Which brings us to present by way of the past with Kadavar and bands of their ilk. Drawing on a rich vein of period-specific sounds – in this case the woolly hard rock of the 70's – these retro bands seek to recapture a time when heavy rock and metal were still experiencing a large degree of cross-pollination. A formal division of the two closely related genres didn't really exist until the advent of thrash, power metal and doom in the early-to-mid 80's, though one could argue that the fiercely contested split between punk and new wave in the late 70's spilled over into debate about authenticity in the adjacent metal community as well.

Kadavar and their brethren look to return to a simpler time of looser restrictions and greater creative freedom, even as they do so by closely mimicking existing templates from 40+ years ago. The value in these efforts is not just that it turns younger fans on to forgotten sounds of yore, but also that they offer a clever alternate history by pretending the past 30 years of innovations in heavy music didn't happen, instead taking up a long discarded torch and evolving the sounds of the early 70's along a parallel tangent.
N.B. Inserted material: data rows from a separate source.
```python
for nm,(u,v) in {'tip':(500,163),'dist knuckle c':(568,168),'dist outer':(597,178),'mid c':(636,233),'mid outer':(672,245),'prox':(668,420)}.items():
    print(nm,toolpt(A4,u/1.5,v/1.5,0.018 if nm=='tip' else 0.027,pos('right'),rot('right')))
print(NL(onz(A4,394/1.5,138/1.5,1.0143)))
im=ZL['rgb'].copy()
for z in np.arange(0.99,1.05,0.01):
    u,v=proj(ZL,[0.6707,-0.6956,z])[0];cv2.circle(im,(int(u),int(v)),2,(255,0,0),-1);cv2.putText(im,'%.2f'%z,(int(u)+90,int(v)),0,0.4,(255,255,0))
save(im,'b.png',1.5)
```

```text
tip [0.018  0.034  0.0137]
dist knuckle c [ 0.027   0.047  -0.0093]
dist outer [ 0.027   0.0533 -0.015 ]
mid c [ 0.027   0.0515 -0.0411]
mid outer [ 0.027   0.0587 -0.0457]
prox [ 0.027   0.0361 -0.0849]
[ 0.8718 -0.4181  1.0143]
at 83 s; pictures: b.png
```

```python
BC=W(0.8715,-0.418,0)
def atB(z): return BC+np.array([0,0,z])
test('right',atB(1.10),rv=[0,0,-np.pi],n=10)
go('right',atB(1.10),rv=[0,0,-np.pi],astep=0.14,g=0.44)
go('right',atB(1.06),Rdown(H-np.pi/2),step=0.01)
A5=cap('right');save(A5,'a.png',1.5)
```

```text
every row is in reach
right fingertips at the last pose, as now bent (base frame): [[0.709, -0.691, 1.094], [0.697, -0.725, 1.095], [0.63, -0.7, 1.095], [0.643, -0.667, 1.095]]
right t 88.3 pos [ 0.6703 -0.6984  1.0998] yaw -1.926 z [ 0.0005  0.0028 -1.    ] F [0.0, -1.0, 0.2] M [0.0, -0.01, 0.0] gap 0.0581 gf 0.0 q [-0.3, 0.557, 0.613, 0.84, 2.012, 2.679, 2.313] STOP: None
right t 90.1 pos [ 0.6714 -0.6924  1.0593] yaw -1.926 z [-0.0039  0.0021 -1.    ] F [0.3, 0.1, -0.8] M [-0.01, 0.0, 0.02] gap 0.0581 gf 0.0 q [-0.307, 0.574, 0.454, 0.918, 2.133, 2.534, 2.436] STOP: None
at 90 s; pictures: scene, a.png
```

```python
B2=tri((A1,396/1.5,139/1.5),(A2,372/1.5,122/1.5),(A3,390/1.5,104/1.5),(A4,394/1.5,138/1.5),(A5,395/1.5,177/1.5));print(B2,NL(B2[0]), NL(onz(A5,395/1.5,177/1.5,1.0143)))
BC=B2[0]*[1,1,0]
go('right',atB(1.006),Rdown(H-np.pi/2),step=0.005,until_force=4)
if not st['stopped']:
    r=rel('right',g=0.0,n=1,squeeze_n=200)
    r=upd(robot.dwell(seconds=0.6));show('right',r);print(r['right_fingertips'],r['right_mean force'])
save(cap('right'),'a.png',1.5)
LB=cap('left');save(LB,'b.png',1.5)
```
Kadavar in particularly have gotten progressively heavier in their peak moments since debuting on record five years ago, and 2015's Berlin represented their strongest outing yet, a tightly composed set of 11 originals and one Nico cover that focused on accessible songcraft and earworm hooks. This year's Rough Times lacks the consistent immediacy of the band's previous album – there's no "Last Living Dinosaur", exactly – upping the ante on grandiosity and volume instead. There's a little something here for everyone, where songs like "Skeleton Blues" and "Into the Wormehole" show the band picking up a newly found penchant for the dank-soaked sounds of stoner doom, whereas "The Lost Child" and "You Found the Best in Me" stick to the warm, acid-laced grooves of the late 60's/early 70's. "A L'Ombre Du Temps" is the real outlier here, a feature-length French spoken word outro that really only functions as a contrast to the rest of the album, but it shows a newfound willingness to deviate from formula and experiment a bit. "Words of Evil" is a credible Sabbath knock off that balances homage and skill with a deft hand.

Even the lighter fare (by volume standards) like "Die Baby Die" and "Tribulation Nation" have a dark streak to them that was only fleetingly present on previous efforts. This foreboding theme manages to effectively unify the diverse sonic panoply that spans Rough Times' 11 tracks and give the whole structure. On the other hand, the diversity of music here rewards repeated dives into the album's riches whereas Kadavar's prior longplayers – with their greater emphasis on accessibility – maybe didn't have the same legs on them. It's difficult to call this an objectively superior album to Berlin, but it offers a fresh look at a band that may have been in danger of getting long in the tooth just four albums into their career.